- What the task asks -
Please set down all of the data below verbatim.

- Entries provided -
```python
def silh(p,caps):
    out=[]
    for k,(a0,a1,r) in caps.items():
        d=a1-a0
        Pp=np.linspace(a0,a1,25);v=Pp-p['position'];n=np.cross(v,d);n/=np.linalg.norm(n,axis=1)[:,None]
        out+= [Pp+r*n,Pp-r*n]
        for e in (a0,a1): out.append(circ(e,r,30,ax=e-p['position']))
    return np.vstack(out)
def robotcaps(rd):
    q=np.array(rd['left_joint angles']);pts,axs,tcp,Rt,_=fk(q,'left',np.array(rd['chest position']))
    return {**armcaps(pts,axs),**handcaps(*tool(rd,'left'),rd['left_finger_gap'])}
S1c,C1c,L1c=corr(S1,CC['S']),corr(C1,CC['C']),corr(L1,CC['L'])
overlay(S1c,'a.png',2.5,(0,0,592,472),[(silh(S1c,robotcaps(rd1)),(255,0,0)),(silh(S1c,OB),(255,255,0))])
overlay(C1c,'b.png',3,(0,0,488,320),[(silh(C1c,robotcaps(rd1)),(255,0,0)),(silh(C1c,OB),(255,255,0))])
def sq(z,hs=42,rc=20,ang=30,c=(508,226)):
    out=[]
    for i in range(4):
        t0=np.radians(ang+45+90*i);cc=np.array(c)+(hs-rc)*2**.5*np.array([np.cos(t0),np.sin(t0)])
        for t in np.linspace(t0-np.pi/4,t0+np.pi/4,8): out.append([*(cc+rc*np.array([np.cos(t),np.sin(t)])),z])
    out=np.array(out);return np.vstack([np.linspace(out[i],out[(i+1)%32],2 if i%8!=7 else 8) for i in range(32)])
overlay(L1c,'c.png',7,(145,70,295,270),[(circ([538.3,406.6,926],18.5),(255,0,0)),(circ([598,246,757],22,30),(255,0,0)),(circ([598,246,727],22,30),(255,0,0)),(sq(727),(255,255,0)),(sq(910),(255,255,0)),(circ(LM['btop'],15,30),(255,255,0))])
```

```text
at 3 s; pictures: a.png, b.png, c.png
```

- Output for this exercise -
```python
def silh(p,caps):
    out=[]
    for k,(a0,a1,r) in caps.items():
        d=a1-a0
        Pp=np.linspace(a0,a1,25);v=Pp-p['position'];n=np.cross(v,d);n/=np.linalg.norm(n,axis=1)[:,None]
        out+= [Pp+r*n,Pp-r*n]
        for e in (a0,a1): out.append(circ(e,r,30,ax=e-p['position']))
    return np.vstack(out)
def robotcaps(rd):
    q=np.array(rd['left_joint angles']);pts,axs,tcp,Rt,_=fk(q,'left',np.array(rd['chest position']))
    return {**armcaps(pts,axs),**handcaps(*tool(rd,'left'),rd['left_finger_gap'])}
S1c,C1c,L1c=corr(S1,CC['S']),corr(C1,CC['C']),corr(L1,CC['L'])
overlay(S1c,'a.png',2.5,(0,0,592,472),[(silh(S1c,robotcaps(rd1)),(255,0,0)),(silh(S1c,OB),(255,255,0))])
overlay(C1c,'b.png',3,(0,0,488,320),[(silh(C1c,robotcaps(rd1)),(255,0,0)),(silh(C1c,OB),(255,255,0))])
def sq(z,hs=42,rc=20,ang=30,c=(508,226)):
    out=[]
    for i in range(4):
        t0=np.radians(ang+45+90*i);cc=np.array(c)+(hs-rc)*2**.5*np.array([np.cos(t0),np.sin(t0)])
        for t in np.linspace(t0-np.pi/4,t0+np.pi/4,8): out.append([*(cc+rc*np.array([np.cos(t),np.sin(t)])),z])
    out=np.array(out);return np.vstack([np.linspace(out[i],out[(i+1)%32],2 if i%8!=7 else 8) for i in range(32)])
overlay(L1c,'c.png',7,(145,70,295,270),[(circ([538.3,406.6,926],18.5),(255,0,0)),(circ([598,246,757],22,30),(255,0,0)),(circ([598,246,727],22,30),(255,0,0)),(sq(727),(255,255,0)),(sq(910),(255,255,0)),(circ(LM['btop'],15,30),(255,255,0))])
```

```text
at 3 s; pictures: a.png, b.png, c.png
```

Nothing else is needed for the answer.